Socha’s team hung black plastic sheeting along the sides and back wall and pulled curtains over the walkway railing. They also covered the floor in soft foam padding so the snakes wouldn’t be injured upon landing. They placed an artificial tree covered in fake leaves and vines in the center of the glide arena, with a branch from an actual oak tree serving as a suitable launch branch. They then just let the snakes jump and glide to their hearts’ content over nine days, using a 23-camera motion capture system to record the infrared markers.
Based on that data, the team developed an “anatomically accurate” 3D mathematical model of snake flight and conducted simulations of glides, both with and without undulation, incorporating inertial and aerodynamic effects. They found that while simulated glides without undulation could achieve some distance, such glides ultimately failed because of the destabilizing effects of pitching and rolling. By contrast, simulated glides that incorporated undulation stabilized the rotational motion, enabling a much longer glide. “This work demonstrates that aerial undulation in snakes serves a different function than known uses of undulation in other animals,” the authors concluded.

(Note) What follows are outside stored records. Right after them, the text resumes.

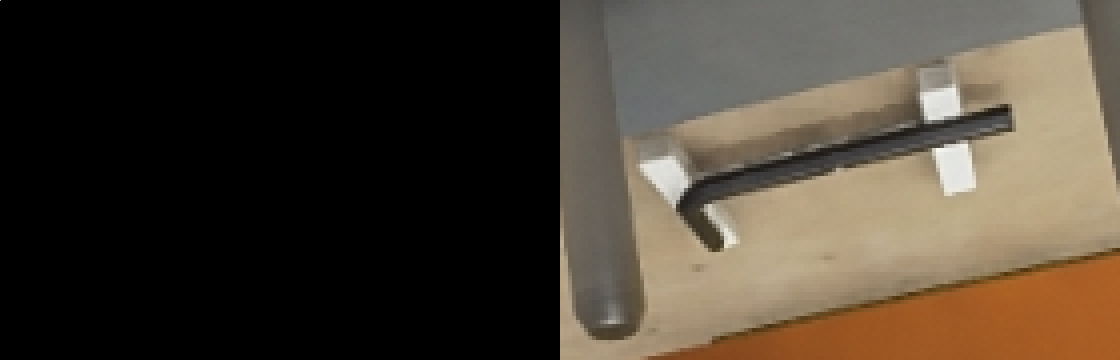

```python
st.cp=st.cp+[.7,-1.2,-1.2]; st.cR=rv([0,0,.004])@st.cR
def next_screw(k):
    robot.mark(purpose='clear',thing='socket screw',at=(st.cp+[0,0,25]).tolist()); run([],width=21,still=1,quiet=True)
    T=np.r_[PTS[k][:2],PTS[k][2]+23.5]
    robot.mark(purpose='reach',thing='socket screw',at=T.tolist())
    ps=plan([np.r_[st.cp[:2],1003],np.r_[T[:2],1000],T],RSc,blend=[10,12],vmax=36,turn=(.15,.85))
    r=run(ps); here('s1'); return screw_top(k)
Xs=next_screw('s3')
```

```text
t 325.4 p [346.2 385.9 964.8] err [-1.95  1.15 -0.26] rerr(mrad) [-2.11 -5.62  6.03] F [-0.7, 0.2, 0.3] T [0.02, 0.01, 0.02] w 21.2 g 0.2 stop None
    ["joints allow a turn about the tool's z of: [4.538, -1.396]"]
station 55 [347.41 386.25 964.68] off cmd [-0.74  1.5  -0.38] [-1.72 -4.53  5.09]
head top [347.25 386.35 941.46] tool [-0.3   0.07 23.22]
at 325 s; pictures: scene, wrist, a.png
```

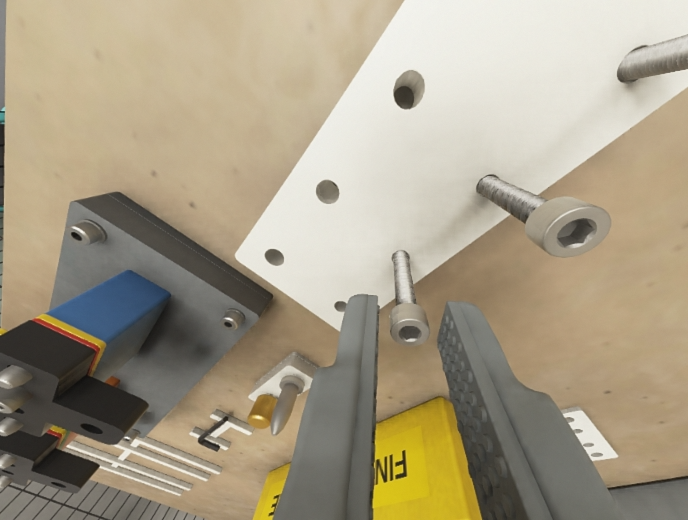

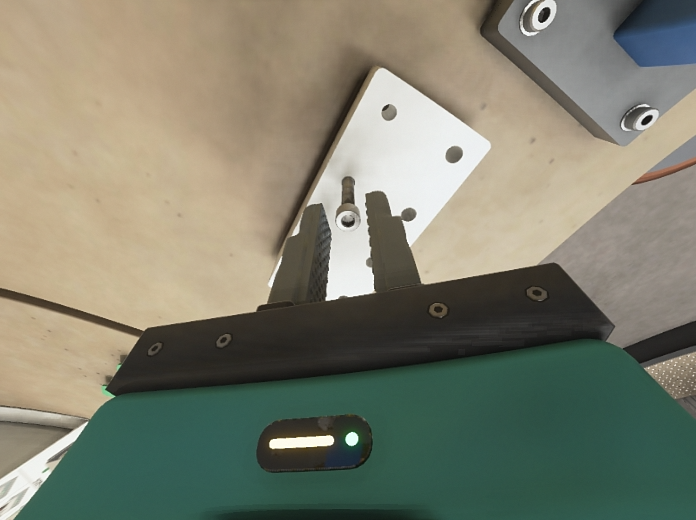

There are caveats, of course. “Interpreting why animals have evolved certain shapes and behaviors, especially in relation to stability, must be treated with caution,” Jim Underwood of University of London wrote in an accompanying essay. “Merely showing that a certain snake gliding strategy is unstable is not quite sufficient to show that it cannot be a good one: were you to freeze an owl in an exactly lifelike gliding pose, there is still no way the bird can be thrown to achieve a stable glide.”
The work nonetheless should prove useful for the improved design of robots inspired by the movements of flying snakes. “The newly discovered kinematic components of aerial undulation… provide the theoretical basis for design of a bio-inspired flying snake robot that glides using aerial undulation as a control template,” the authors wrote, adding that this “should markedly simplify the control of a flying snakelike robot.”
Bonus: the same theoretical model will benefit Socha et al.’s further research on flying snakes.
DOI: Nature Physics, 2020. 10.1038/s41567-020-0935-4 (About DOIs).